“You can almost hear the clinking of the rotating wheels of the clock if you squint your ears.” “Squint your ears? I thought the eyes did the squinting.”
“Yeah, but you know how you strain your ears comically when the sound you are trying to capture is faint, but the promise of it is too enticing for you to let it drown in the sea of noises you will never hold or comprehend? That’s nothing more than the squinting of your ears.”
The raspiness of the laugh she lets out blends with the clinking of the clock and the thunderous rain outside. I dig my nails into my palm to stop myself from comparing the sound to what her laughter would have sounded like ten years ago in this very room.
The mahogany of the grandfather clock looks far more aged than the last time I saw it. The crevices in the wood seem deeper, mirroring the loose stretches of skin on my hands. I touch the tips of my fingers to the purplish bruises beneath my eyes, taken aback by the similarity I see reflected in the undertones of the wood.

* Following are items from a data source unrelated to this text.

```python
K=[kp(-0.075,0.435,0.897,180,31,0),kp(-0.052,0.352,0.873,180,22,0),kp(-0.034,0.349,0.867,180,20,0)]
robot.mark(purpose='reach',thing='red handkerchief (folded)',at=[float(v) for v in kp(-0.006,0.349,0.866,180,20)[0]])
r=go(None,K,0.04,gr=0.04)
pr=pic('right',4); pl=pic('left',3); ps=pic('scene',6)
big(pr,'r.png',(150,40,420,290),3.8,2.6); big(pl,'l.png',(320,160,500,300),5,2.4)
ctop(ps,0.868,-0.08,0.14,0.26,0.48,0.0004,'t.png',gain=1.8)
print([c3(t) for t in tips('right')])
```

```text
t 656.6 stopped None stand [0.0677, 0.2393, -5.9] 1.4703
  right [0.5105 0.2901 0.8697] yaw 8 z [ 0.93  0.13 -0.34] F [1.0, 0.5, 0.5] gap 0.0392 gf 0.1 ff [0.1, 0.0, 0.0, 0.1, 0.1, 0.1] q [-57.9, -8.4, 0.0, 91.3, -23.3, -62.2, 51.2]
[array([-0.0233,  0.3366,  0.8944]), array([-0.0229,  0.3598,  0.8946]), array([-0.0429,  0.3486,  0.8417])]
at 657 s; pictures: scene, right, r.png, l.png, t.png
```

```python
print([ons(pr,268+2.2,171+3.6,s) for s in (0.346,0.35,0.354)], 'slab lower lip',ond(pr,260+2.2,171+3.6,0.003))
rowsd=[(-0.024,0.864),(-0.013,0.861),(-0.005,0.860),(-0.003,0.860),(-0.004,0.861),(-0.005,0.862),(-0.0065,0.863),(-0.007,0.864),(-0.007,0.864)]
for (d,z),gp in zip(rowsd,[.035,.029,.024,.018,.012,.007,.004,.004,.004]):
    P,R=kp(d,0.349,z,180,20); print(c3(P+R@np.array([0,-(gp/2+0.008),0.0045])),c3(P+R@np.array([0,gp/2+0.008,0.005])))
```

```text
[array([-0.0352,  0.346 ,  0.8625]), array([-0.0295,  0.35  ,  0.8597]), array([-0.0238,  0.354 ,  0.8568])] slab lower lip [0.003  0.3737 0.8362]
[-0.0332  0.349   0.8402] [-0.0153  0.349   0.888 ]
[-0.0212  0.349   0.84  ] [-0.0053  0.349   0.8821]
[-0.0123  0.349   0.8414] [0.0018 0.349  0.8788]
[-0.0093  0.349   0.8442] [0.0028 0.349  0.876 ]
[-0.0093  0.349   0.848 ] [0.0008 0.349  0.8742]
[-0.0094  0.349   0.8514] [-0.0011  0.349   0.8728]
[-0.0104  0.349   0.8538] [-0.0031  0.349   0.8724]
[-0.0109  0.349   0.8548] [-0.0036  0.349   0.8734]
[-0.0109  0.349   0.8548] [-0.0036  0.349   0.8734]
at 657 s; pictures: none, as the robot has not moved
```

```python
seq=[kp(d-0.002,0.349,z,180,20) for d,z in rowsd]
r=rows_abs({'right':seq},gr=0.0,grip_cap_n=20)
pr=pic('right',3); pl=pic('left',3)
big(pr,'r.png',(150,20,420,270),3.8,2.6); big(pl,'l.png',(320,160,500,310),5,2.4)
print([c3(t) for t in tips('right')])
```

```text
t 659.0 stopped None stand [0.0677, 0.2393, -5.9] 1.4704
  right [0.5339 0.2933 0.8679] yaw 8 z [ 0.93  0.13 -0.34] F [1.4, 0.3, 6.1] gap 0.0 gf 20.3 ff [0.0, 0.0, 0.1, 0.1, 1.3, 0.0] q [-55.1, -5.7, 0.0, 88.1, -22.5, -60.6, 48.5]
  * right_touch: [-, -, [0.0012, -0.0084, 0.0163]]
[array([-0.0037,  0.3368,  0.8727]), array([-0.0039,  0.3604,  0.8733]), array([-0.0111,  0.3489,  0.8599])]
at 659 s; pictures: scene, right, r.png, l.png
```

“I almost didn’t recognise you when I walked in,” she says, a smile tugging at the edges of her lips, still the same shade of mauve that colours the collars of my old kameezes. But I am distracted by her nails. They are red now, sharper than they used to be, with one rimming the lip of the glass she’s holding and trying to dislodge the salt decorating it. The nails match the crimson of the drink in her glass, unsipped, untouched, unperturbed.
“I wouldn’t have expected you to.”
I turn away from the clock and her to face the empty room. Everything is where it used to be. The burgundy sofas against the far wall, facing the arched windows looking out into the rain-soaked street, look just as worn as before. The ceiling-high cabinets on either side of the room are still lined with the hundreds of expensive pieces of china that no one ever dares to
touch. Even the dinner table, in all its marble austerity, seems to be covered with the same dishes I saw the last time I ran out of this place—the glistening lamb roast waiting to be carved, the disturbingly sweet kheer that Amma insists on making, the saffron-infused pulao shaped into a heap. The only thing different about the room is the pitcher of red in the corner, and it has perplexed me since the moment I walked in some thirty minutes ago.
“When did you start drinking?”
Moving towards the table with a relaxed gait, she pulls out a plush chair close to the pitcher, and, arranging her kameez so that it lies in a circle around her, sits down. I can’t help but notice that the shade of her dress resembles the one she was wearing the day I left. I wonder if she picked it out on purpose, if she remembers, if it matters at all to her. Is that why she’s the only person here?
“About a month into the marriage, I would say,” her voice steels as she sets down her glass next to the pitcher and looks out the window.
“Why haven’t you touched your cocktail?” I ask as I move towards her, pushing my yellowed fingers deep into the pockets of my cardigan, a cardigan that she had made in this very room at a time when this place was little more than our quiet sanctuary on rainy afternoons. Why are we the only people here? Why are we here?
“You know how when you meet someone from your past and you feel the desire to let go of all the instances of when they wronged you and you wronged them and want only to remember the parts where you felt like you were something more than just your worst self, and you find yourself inhabiting the body you called your own back then and every one of your contemporary desires and wants and needs dissolves into a murky nothingness?” Now standing in front of her rigidly seated frame, I can see the foggy glaze over her hazel eyes as she looks at the storm outside. It lifts a little when she looks back at me to whisper, “That’s how I feel right now. I am afraid of disappointing you, I suppose.”
I don’t really know what to say. I just look at her and the tenseness in her body, wondering the stupidity of my being back here after all this time, questioning the absence of the other bodies that should be populating this godforsaken place, puzzled by the sudden urge I feel to take her
Bloody Mary and throw it against the wall of windows and against myself so that I can just crumble apart into a million pieces and become one with this house.
Why is this room so still?
Why am I here? Thirty minutes is far too long for me to be here. I am far too old for this, Neesha. My skin is too saggy; I am an addict; I don’t know why I stopped you from being what you wanted to be, what you needed to be. Is that what you want to know? Because
I don’t know.
I don’t know.
I don’t know.
I am sorry.
I am sorry for everything.
I don’t say it. I don’t say anything. Because I don’t know why I am here and I am afraid of finding out.
I just turn away from her once again and run.